Transition in the spectral gap of the massless overlap Dirac operator coupled to abelian fields in three dimensions

TL;DR

This paper investigates the spectral gap behavior of the massless overlap Dirac operator in three dimensions coupled to abelian fields, revealing phase transitions and measure-dependent spectral properties.

Contribution

It provides new insights into the phase structure and spectral behavior of the Dirac operator with different measures, highlighting measure-dependent gap vanishing mechanisms.

Findings

Identifies strong coupling gapped and weak coupling gapless phases.

Shows Gaussian exponent governs gap vanishing with Maxwell and conformal measures.

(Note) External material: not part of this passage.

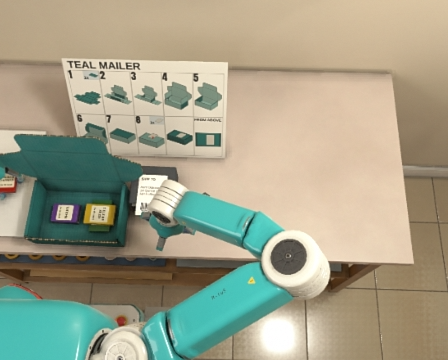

Finds non-Gaussian behavior in the compact Thirring measure.

Abstract

The low lying spectrum of the massless overlap Dirac operator coupled to abelian fields in three dimensions with three different measures are shown to exhibit two phases: a strong coupling gapped phase and a weak coupling gapless phase. The vanishing of the gap from the strong coupling side with a Maxwell and a conformal measure is governed by a Gaussian exponent. Contrary to this result, the vanishing of the gap from the strong coupling side with a compact Thirring measure is not consistent with a Gaussian exponent. The low lying spectrum with a non-compact Thirring measure does not exhibit a simple non-monotonic behavior as a function of the lattice size on the weak coupling side. Our combined analysis suggests exploring the possibility of a strongly coupled continuum theory starting from a compact lattice Thirring model where a compact U(1) gauge field with a single link action is coupled to even number of flavors of massless overlap Dirac fermions.